Her mouth opened. ‘Hughes!’

‘Is your father here?’

‘No,’ she said disgustedly. ‘He wouldn’t face it. Nor would Mother. I came with a party of neighbours but I can’t say I was enjoying it much until you turned up.’

‘Why not?’

‘You must be joking. Just look around. At a rough guess fifty people are rubber-necking at you. Doesn’t it make you cringe inside? Anyway, I’ve had quite enough of it myself this evening, and I didn’t even see the damned race, let alone get myself warned off.’ She stopped. ‘Come and dance with me. If we’re hoisting the flag we may as well do it thoroughly.’

‘On one condition,’ I said.

‘What’s that?’

‘You stop calling me Hughes.’

‘What?’

‘Cranfield, I’m tired of being called Hughes.’

‘Oh!’ It had obviously never occurred to her. ‘Then... Kelly... how about dancing?’

‘Enchanted, Roberta.’

She gave me an uncertain look. ‘I still feel I don’t know you.’

‘You’ve never bothered.’

‘Nor have you.’

That jolted me. It was true. I’d disliked the idea of her. And I didn’t really know her at all.

‘How do you do?’ I said politely. ‘Come and dance.’

We shuffled around in one of those affairs which look like formalised jungle rituals, swaying in rhythm but never touching. Her face was quite calm, remotely smiling. From her composure one would have guessed her to be entirely at ease, not the target of turned heads, assessing glances, half hidden whispers.

‘I don’t know how you do it,’ she said.

‘Do what?’

‘Look so... so matter of fact.’

‘I was thinking exactly the same about you.’

She smiled, eyes crinkling and teeth gleaming, and incredibly in the circumstances she looked happy.

We stuck it for a good ten minutes. Then she said we would go back to her table, and made straight off to it without waiting for me to agree. I didn’t think her party would be pleased to have me join them, and half of them weren’t.

‘Sit down and have a drink, my dear fellow,’ drawled her host, reaching for a champagne bottle with a languid hand. ‘And tell me all about the bring-back-Cranfield campaign. Roberta tells me you are working on a spot of reinstatement.’
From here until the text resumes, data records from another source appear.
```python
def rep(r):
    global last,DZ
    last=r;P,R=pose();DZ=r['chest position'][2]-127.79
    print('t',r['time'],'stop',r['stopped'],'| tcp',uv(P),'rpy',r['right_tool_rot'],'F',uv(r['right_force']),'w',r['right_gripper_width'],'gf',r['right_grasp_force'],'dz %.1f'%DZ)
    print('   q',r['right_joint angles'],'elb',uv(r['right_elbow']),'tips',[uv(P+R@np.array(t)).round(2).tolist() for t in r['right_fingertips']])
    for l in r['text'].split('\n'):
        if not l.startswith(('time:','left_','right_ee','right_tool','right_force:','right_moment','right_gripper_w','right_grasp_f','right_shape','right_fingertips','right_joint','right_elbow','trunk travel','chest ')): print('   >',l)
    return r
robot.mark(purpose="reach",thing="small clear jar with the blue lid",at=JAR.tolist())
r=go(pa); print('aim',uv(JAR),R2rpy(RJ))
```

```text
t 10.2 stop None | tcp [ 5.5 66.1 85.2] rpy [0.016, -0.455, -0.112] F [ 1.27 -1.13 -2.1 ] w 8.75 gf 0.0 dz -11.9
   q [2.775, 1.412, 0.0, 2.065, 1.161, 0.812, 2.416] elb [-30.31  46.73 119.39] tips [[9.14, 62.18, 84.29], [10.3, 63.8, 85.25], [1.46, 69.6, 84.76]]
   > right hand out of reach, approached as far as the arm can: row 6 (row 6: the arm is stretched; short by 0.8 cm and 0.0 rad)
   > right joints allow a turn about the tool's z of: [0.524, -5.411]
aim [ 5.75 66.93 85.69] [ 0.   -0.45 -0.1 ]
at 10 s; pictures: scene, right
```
‘I haven’t managed it yet,’ I said deprecatingly.

‘My dear chap...’ He gave me an inspecting stare down his nose. He’d been in the Guards, I thought. So many ex-Guards’ officers looked at the world down the sides of their noses: it came of wearing those blinding hats. He was blond, in his forties, not unfriendly. Roberta called him Bobbie.
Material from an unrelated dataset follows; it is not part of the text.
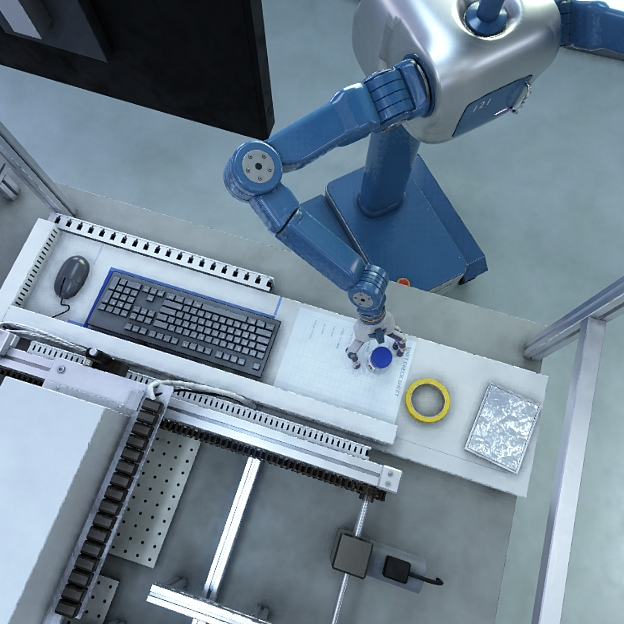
The woman the other side of him leaned over and drooped a heavy pink satin bosom perilously near her brimming glass.

‘Do tell me,’ she said, giving me a thorough gaze from heavily made up eyes, ‘What made you come?’

‘Natural cussedness,’ I said pleasantly.

‘Oh.’ She looked taken aback. ‘How extraordinary.’
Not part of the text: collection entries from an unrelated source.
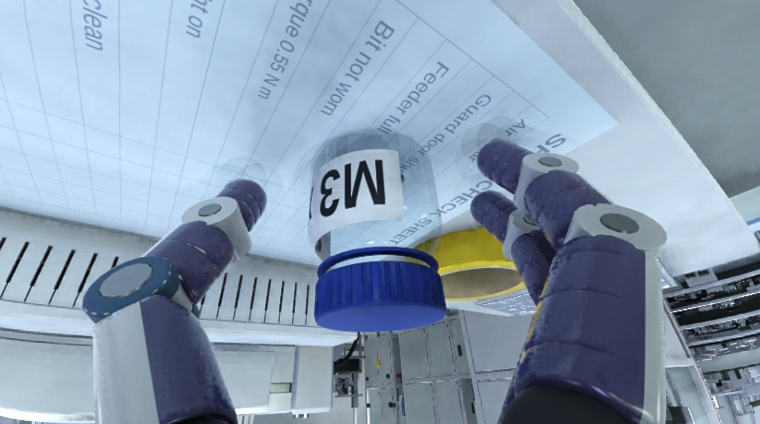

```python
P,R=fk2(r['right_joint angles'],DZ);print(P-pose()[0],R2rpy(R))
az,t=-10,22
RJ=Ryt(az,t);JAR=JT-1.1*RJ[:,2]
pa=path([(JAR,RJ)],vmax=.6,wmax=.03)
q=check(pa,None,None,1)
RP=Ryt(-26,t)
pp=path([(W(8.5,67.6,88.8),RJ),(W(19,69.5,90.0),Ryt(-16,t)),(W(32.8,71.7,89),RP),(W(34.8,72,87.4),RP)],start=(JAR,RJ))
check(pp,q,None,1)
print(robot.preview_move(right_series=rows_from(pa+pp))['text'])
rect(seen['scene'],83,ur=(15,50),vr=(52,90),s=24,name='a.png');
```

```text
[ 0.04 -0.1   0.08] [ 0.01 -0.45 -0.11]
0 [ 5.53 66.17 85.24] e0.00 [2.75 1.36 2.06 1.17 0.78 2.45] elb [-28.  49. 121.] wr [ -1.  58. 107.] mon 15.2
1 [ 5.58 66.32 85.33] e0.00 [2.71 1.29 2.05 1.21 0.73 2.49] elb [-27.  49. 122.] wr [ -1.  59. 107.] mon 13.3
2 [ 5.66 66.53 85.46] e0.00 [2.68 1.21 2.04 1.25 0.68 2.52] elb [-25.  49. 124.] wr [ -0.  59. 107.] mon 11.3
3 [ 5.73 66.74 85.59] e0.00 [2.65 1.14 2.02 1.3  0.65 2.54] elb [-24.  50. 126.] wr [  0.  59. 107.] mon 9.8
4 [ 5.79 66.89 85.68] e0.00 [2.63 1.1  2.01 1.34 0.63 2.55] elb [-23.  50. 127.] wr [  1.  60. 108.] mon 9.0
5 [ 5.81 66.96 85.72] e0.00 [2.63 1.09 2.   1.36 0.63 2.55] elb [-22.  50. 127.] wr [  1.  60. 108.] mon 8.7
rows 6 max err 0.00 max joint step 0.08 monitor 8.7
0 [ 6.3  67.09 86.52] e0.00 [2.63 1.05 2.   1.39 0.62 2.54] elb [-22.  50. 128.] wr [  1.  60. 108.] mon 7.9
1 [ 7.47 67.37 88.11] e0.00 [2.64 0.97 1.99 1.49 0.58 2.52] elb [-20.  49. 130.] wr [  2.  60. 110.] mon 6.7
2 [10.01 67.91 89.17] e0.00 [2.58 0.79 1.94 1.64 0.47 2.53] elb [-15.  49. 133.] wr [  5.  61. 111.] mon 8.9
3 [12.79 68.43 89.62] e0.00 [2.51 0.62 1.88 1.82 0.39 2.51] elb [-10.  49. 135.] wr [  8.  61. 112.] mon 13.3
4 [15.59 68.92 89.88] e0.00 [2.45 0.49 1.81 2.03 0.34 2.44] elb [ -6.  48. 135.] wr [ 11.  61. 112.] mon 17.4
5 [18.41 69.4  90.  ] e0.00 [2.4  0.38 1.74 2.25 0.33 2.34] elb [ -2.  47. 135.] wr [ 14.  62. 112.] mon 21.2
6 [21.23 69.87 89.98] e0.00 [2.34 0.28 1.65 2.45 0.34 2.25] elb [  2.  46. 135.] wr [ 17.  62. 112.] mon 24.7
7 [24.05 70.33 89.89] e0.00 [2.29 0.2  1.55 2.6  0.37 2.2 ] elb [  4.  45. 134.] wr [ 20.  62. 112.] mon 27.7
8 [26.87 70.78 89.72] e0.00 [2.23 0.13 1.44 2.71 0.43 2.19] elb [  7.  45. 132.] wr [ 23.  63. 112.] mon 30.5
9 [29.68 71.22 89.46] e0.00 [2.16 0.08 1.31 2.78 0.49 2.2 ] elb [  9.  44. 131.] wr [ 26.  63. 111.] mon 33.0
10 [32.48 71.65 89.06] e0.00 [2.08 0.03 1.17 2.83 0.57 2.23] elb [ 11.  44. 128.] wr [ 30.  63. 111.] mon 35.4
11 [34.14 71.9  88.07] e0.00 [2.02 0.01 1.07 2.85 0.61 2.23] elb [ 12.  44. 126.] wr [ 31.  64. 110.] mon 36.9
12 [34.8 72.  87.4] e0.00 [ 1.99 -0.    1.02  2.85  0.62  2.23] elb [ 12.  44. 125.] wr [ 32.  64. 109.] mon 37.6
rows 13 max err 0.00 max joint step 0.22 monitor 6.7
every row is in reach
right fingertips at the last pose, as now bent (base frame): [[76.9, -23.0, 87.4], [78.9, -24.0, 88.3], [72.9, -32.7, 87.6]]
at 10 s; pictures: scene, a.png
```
‘Joined to the fact that there was no reason why I shouldn’t.’

‘And are you enjoying it?’ Bobbie said. ‘I mean to say, my dear chap, you are somewhat in the position of a rather messily struck off doctor turning up four days later at the British Medical Association’s grandest function.’

I smiled. ‘Quite a parallel.’

‘Don’t needle him Bobbie,’ Roberta protested.

Bobbie removed his stare from me and gave it to her instead. ‘My dear Roberta, this cookie needs no little girls rushing to his defence. He’s as tough as old oak.’

A disapproving elderly man on the far side of the pink bosom said under his breath ‘Thick skinned, you mean.’

Bobbie heard, and shook his head. ‘Vertebral,’ he said. ‘Different altogether.’ He stood up. ‘Roberta, my dear girl, would you care to dance?’

I stood up with him.

‘No need to go, my dear chap. Stay. Finish your drink.’

‘You are most kind,’ I said truthfully. ‘But I really came tonight to have a word with one or two people... If you’ll excuse me, I’ll try to find them.’

He gave me an odd formal little inclination of the head, halfway to a bow. ‘Come back later, if you’d care to.’

‘Thank you,’ I said, ‘Very much.’

He took Roberta away to dance and I went up the stairs to the balcony which encircled the room. There were tables all round up there too, but in places one could get a good clear view of most people below. I spent some length of time identifying them from the tops of their heads.

There must have been about six hundred there, of whom I knew personally about a quarter. Owners, trainers, jockeys, Stewards, pressmen, two or three of the bigger bookmakers, starters, judges, Clerks of Courses and all the others, all with their wives and friends and chattering guests.

Kessel was there, hosting a party of twelve almost exactly beneath where I stood. I wondered if his anger had cooled since Monday, and decided if possible not to put it to the test. He had reputedly sent Squelch off to Pat Nikita, a trainer who was a bitter rival of Cranfield’s, which had been rubbing it in a bit. The report looked likely to be true, as Pat Nikita was among the party below me.

Cranfield and Nikita regularly claimed each other’s horses in selling races and were apt to bid each other up spitefully at auctions. It was a public joke. So in choosing Nikita as his trainer, Kessel was unmistakably announcing worldwise that he believed Cranfield and I had stopped his horse. Hardly likely to help convince anyone that we hadn’t.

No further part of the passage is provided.